Perhaps the most important thing that can be done, though, is to use some form of Freirean or Gramscian methodology which genuinely supports activists to think through their own experience critically and work out their own good sense. This is slow stuff – “lived experience” doesn’t magically speak. Most of the time, it bubbles through “common sense” layers of everyday ideology and collusion with relationships of exploitation and oppression: it takes time, and genuinely radical relationships, to bring good sense out when people haven’t already done the work.

Movement activists are often part of the way along this road: in particular, they can reflect not only on their experience of social structures but also on their experience of trying to change them. That also means that movement trainers don’t need to be salespeople, preachers or confidence tricksters.

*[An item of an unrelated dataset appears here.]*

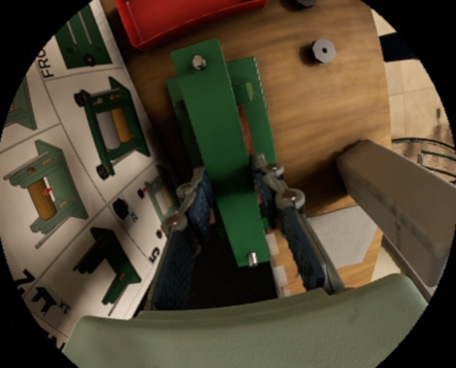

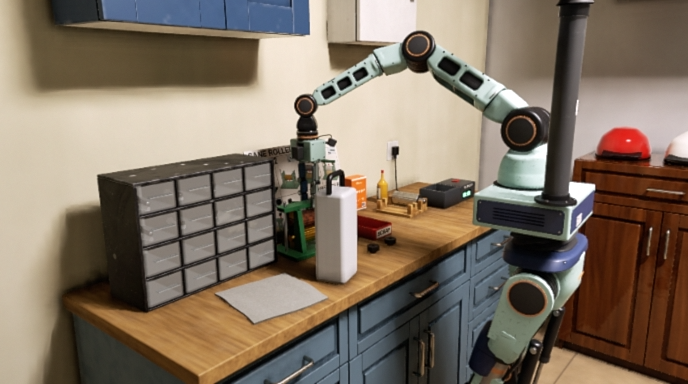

And: we can create more egalitarian and democratic learning spaces. We might know some things that others don’t, but we can be straight with them about what we think they might find useful and why, and create spaces that enable them to check these out in a provisional way. Emotional manipulation doesn’t need to be part of the picture.

Time is short, and the thing we’re doing isn’t working very well. Are we able to think together, honestly, as experienced activists, about how we could do it better? And if not, what do we think we’re doing?